Felix Miles

Personal information
- Date of birth: 26 September 2003 (age 22)
- Place of birth: Bisley, England
- Position: Midfielder

Youth career
- Cheltenham Town

Senior career*
- Years: Team / Apps / (Gls)
- 2020–2022: Cheltenham Town / 4 / (1)
- 2020: → Tuffley Rovers (loan) / 0 / (0)
- 2022–2023: Stratford Town
- 2022: → Cinderford Town (loan) / 26 / (13)
- 2023: Gloucester City / 0 / (0)
- 2024–2026: Worcester City / 57 / (16)
- 2026: → Alvechurch (loan) / 16 / (5)

= Felix Miles =

English footballer

Felix Miles (born 26 September 2003) is an English footballer who most recently played as a midfielder for club Worcester City.

==Playing career==
Miles came through the youth-team at Cheltenham Town.
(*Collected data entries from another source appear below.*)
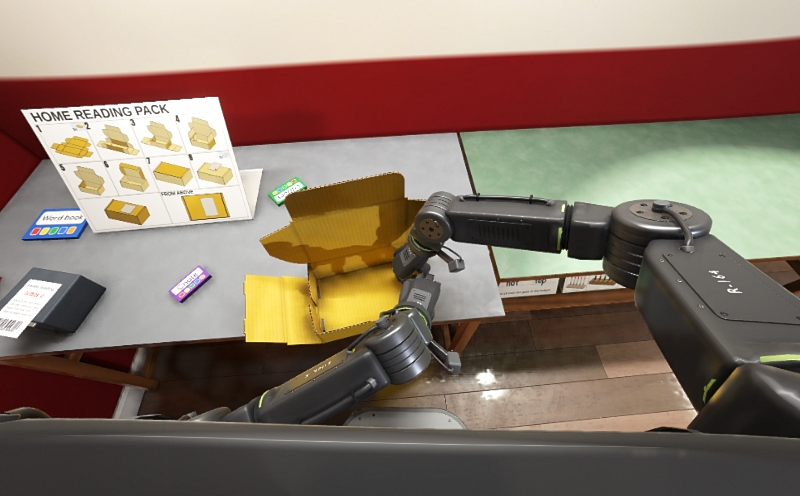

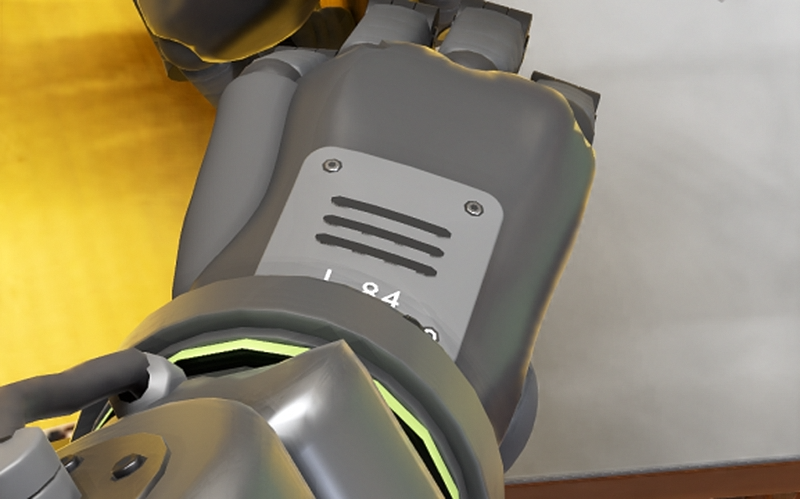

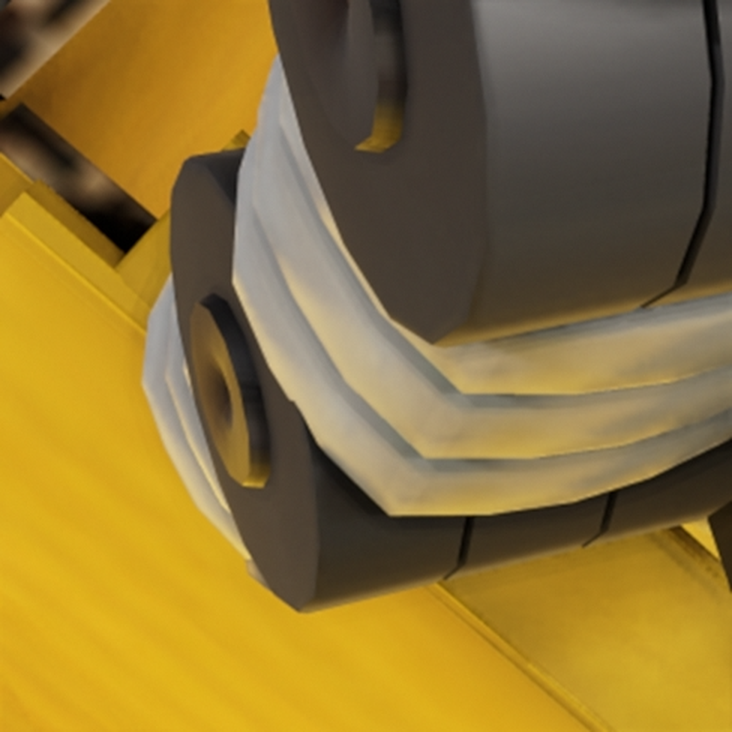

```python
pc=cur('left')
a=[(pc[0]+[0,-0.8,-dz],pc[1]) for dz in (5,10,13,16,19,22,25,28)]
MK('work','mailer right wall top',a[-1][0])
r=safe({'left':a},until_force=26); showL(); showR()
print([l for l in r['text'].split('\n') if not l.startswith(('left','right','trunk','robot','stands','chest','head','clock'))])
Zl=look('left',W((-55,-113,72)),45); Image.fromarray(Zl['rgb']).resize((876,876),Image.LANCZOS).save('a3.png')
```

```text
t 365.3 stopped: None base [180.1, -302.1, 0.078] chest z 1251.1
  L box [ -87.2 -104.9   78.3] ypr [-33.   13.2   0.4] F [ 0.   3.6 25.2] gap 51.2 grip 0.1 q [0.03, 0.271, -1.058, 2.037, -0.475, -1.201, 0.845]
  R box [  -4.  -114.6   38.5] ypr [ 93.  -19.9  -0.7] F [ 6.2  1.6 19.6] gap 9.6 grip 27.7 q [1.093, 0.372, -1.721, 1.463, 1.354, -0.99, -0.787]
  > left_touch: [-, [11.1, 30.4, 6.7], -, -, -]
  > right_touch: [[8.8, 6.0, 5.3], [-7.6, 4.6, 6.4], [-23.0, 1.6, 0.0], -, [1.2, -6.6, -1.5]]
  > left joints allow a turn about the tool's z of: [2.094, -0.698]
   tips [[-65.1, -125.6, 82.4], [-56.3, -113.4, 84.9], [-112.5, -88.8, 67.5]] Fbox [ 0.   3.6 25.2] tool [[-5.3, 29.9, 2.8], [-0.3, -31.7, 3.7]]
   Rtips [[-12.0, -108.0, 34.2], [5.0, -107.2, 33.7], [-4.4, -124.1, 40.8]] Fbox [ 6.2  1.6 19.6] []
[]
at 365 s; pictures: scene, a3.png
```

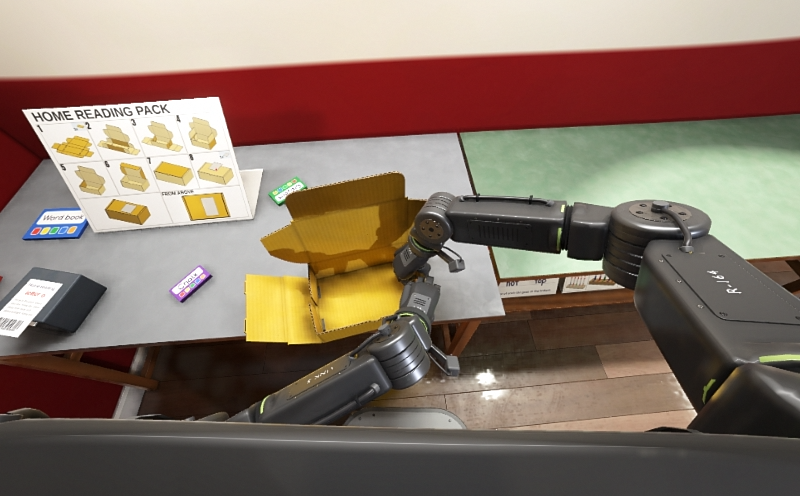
On 23 October 2020, he joined Hellenic League Premier Division club Tuffley Rovers on loan. He made his first-team debut for Cheltenham Town in a 3–0 defeat at home to Portsmouth in the EFL Trophy on 8 December 2020. In April 2021, Miles won the EFL Apprentice of the Year League Two award for 2021. During the 2021–22 season, Miles spent time on trial with Southampton and Birmingham City. On 6 May 2022, Miles was released by Cheltenham Town at the end of his scholarship.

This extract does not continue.